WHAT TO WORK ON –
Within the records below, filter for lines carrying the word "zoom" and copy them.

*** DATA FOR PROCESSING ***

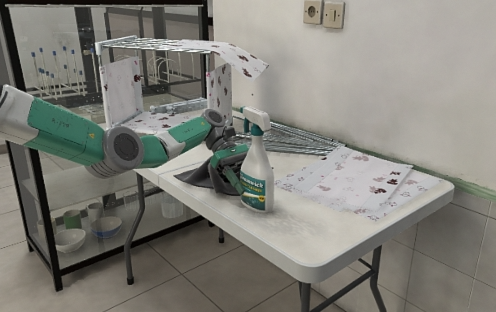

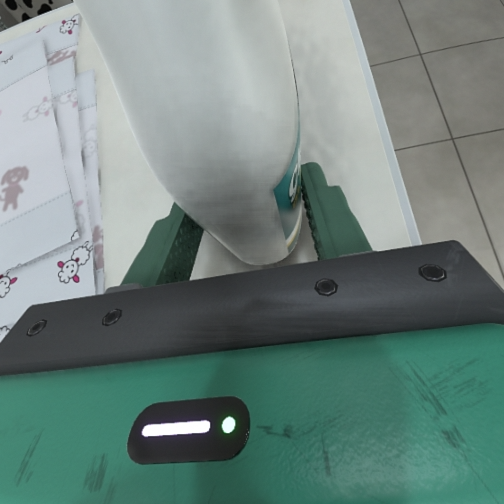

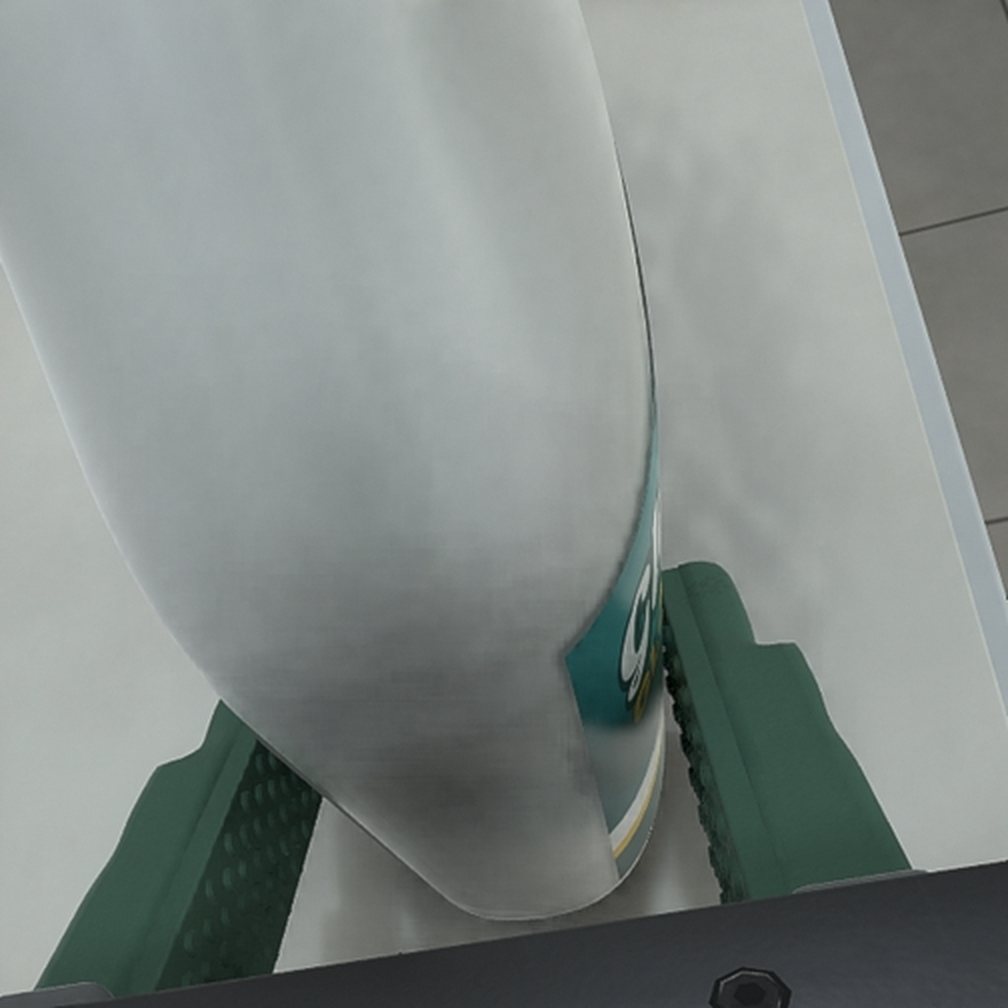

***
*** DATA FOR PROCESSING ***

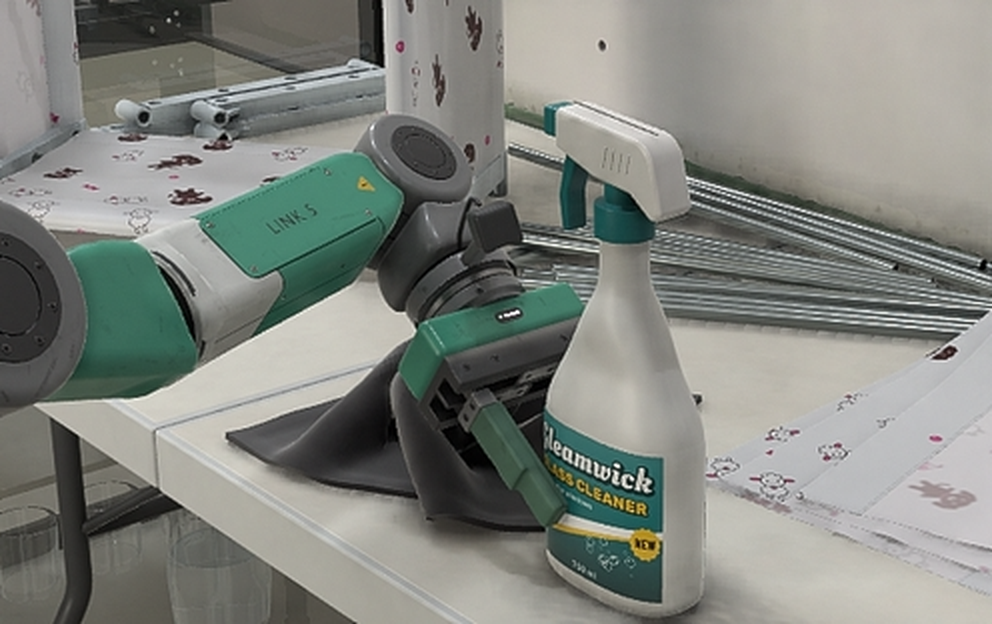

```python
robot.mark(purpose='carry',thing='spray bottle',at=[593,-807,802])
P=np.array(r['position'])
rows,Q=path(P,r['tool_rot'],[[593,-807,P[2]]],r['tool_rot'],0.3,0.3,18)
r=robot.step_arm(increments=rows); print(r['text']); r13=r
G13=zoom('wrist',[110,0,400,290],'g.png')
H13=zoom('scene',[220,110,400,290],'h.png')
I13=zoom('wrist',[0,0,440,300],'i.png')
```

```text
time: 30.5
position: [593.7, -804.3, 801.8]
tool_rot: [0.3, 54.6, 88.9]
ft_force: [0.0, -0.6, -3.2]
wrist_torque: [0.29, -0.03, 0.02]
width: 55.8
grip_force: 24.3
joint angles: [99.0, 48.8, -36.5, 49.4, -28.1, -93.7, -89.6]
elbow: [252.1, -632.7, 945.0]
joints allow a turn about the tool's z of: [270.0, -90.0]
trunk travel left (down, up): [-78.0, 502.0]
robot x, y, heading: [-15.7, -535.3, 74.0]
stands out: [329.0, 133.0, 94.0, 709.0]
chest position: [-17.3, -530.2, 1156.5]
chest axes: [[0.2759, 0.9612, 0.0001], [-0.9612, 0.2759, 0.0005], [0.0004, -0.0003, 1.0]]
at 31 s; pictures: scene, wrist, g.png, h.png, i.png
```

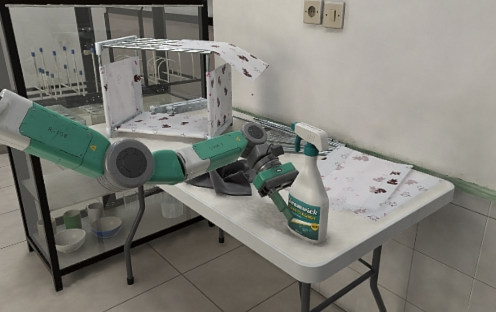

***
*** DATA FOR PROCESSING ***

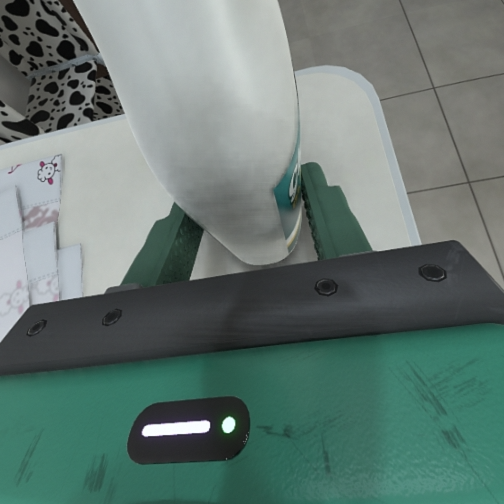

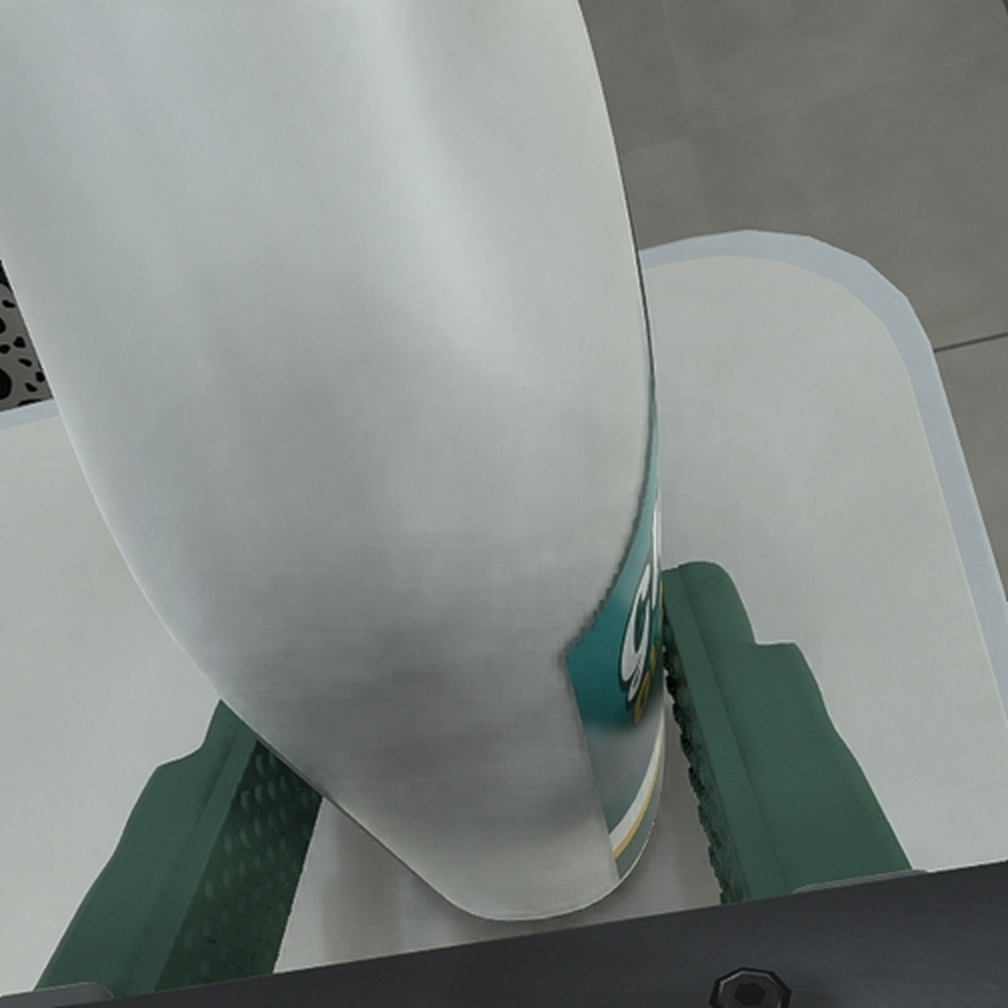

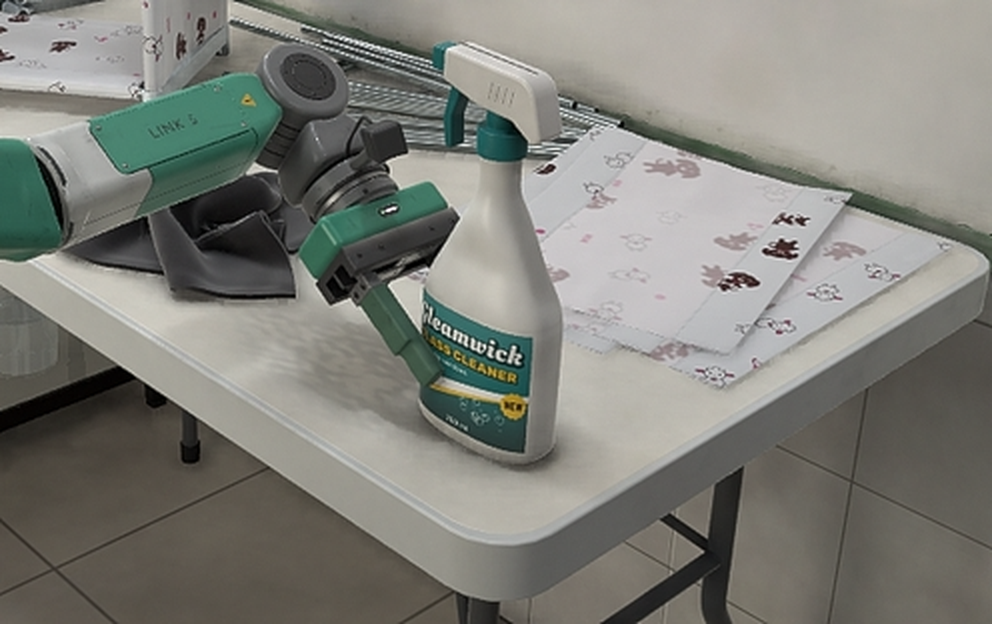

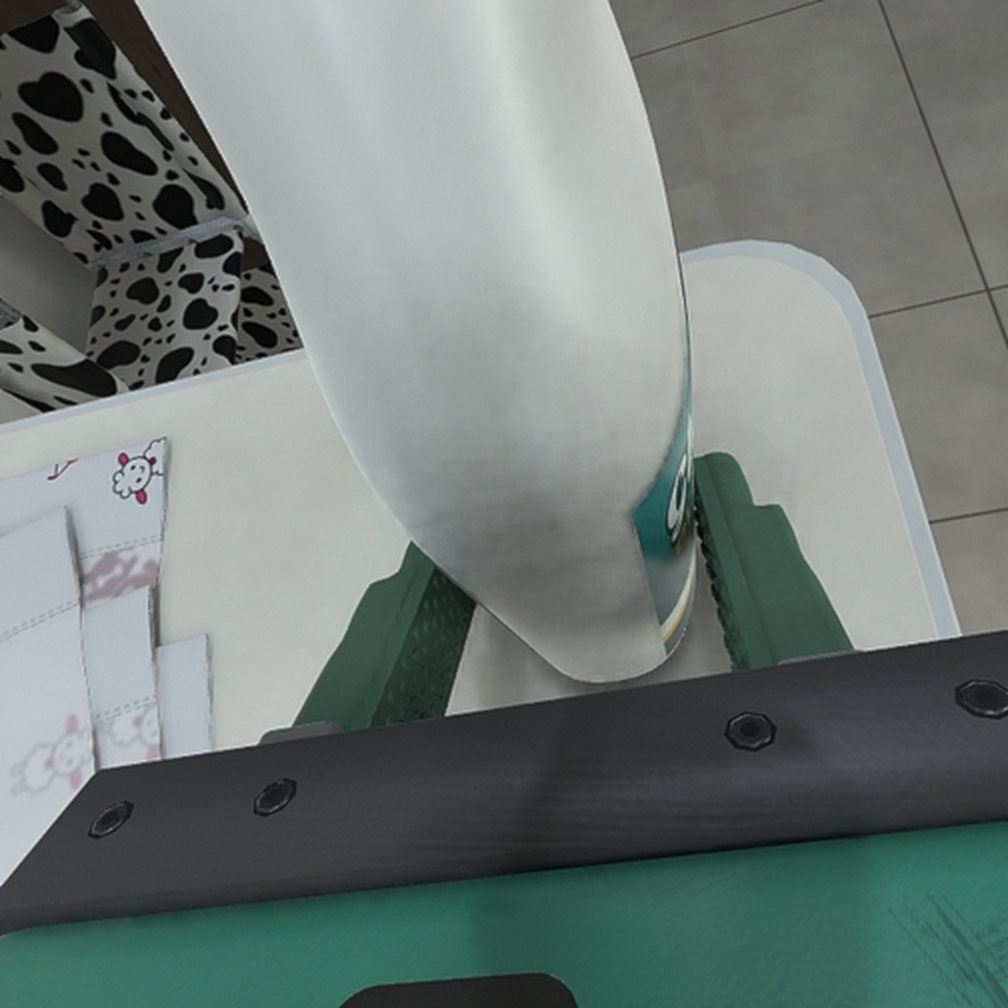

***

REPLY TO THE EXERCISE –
G13=zoom('wrist',[110,0,400,290],'g.png')
H13=zoom('scene',[220,110,400,290],'h.png')
I13=zoom('wrist',[0,0,440,300],'i.png')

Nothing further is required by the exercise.